A Confession of Error
First off, let me set the background. There’s pop culture things I manage to ride the crest of (I’m right up there with The Mandalorian for example, and am anxiously waiting for the season finale tomorrow), and some that I don’t get to for a very long time. (I have yet to see any of the Matrix films). There’s no real reason for this; it’s just a matter of taste and circumstance.
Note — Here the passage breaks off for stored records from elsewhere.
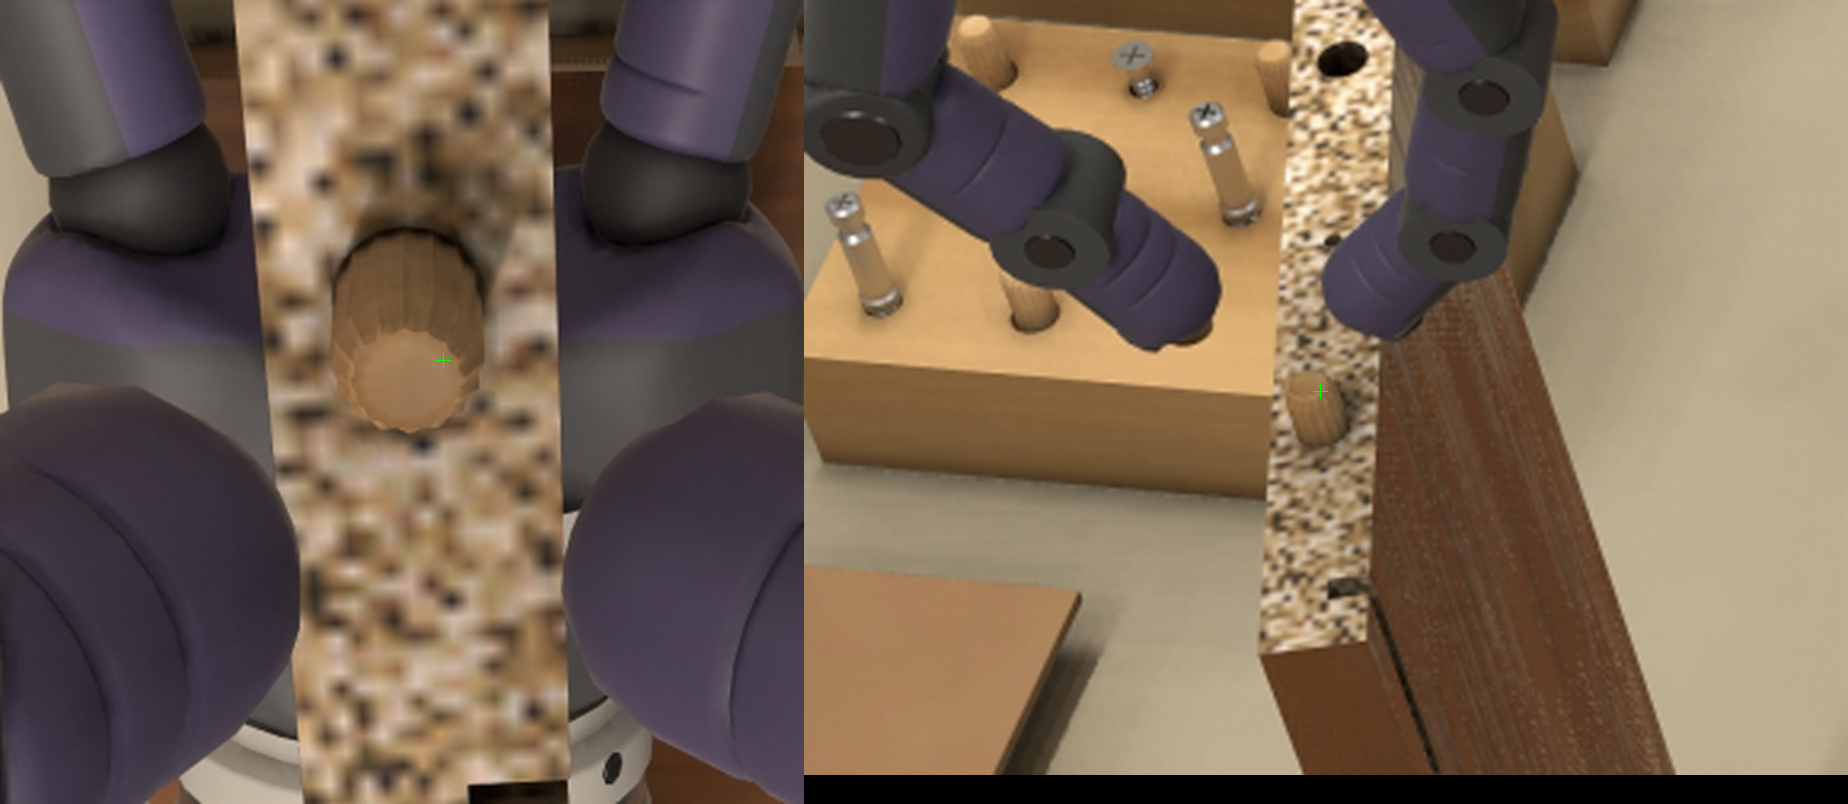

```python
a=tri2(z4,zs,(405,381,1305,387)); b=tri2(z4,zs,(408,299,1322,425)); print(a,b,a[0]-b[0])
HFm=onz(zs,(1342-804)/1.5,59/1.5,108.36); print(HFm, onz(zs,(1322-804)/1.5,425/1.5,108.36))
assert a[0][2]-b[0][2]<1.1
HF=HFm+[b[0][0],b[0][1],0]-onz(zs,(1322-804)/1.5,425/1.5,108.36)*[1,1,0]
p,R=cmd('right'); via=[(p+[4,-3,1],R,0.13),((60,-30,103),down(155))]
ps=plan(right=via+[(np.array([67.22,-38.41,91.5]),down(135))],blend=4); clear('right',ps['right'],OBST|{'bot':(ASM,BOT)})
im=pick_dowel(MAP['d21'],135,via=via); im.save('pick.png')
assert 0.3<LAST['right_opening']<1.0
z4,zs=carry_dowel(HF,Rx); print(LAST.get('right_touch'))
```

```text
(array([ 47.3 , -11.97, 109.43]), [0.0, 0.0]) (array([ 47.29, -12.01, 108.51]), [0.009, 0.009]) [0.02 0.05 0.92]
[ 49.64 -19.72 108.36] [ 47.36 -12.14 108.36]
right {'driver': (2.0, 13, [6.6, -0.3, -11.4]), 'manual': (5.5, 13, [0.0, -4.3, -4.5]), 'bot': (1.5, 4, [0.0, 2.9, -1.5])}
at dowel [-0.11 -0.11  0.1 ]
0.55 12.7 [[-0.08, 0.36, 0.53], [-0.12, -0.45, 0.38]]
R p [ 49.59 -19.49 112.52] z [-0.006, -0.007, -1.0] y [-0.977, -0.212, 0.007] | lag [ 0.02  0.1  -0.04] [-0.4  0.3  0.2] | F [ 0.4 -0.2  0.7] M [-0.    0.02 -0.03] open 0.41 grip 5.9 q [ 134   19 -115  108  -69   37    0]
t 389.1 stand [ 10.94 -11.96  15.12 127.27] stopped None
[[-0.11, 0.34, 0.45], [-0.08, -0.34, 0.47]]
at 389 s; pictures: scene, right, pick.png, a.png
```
This brings me to the Bourne movies. I finally got around to watching those, mainly as they’re leaving Netflix at the end of this month. I watched The Bourne Identity and liked it very much, so last weekend I started The Bourne Supremacy. If you haven’t seen these, a brief catch-up: Jason Bourne is this guy who got amnesia in the first movie, and although he can’t remember who he is, he realizes he can do all sorts of cool fight moves, figure out escape tricks, speak various languages at whim, etc. Also he finds a passport with his picture and the name Jason Bourne, so he goes with that. It turns out that he’s an elite assassin working with a super-secret CIA program, only things went wrong, hence the amnesia, and now he’s on the run and they’re trying to track him down and get rid of him. The movie plays out from there.
In The Bourne Supremacy the guy’s hiding out in India for a while and thinks he’s safe, but (spoiler) things happen and he decides he’s going to go back and rain wrath down on the people who lead this super-secret program. He gets as far as Italy, hits customs, and pulls out his passport with his Jason Bourne name. This immediately set off a flag, because, oops, he’s on the grid, and soon the police and the local CIA guys come swarming in.
Here’s what I wrongly assumed. I figured Jason was an idiot at this point. I failed to read the genre and thus, figured he’d blundered right into a trap. I mean, if I were an elite assassin on the run, I’d at least try to get fake documents, right? I wouldn’t go around flashing my real name so the CIA can come swooping in and get me, right? This is basic spy-movie stuff.
Then I realized. The guy wanted to get caught. And of course once he was, he promptly knocks out some guards, hacks the system, and away he goes. I should’ve known. Mea culpa, mea culpa, mea maxima culpa.
Progress on the Novel
Word count is currently 2333. I have so far introduced Roger the angel, an unnamed giant who’ll be the big bad (quite literally) of the story, and the McGuffin, a sword named Peregrinth. Still working out the plot. Someone’s got to be wielding the sword in order to stab it into the giant, after all. I’ve also killed off someone, and I need to decide if I’m going to specify where they end up. I may leave that to the reader’s imagination, honestly.
As a bit of explanation, my theological world is basically Touched by an Angel meets Dante, with some elements of my own design. W.I.N.G, the angel organization that tracks people across various worlds and/or timelines, is mine. The idea of the halo and shoulder/glow was inspired by the Roma Downey show. The structure of the Bad Place was Dante. Besides which, I just think angels are interesting.
Closing Time
Here’s a completely unrelated yet interesting fact: Lenore Zann is both the voice of Rogue in X-Men: The Animated Series and a Canadian politician who represented the riding of Cumberland—Colchester in the Canadian House of Commons. So, you know, file that away in case you're ever on Jeopardy and the category is Canadian voice actresses turned politicians.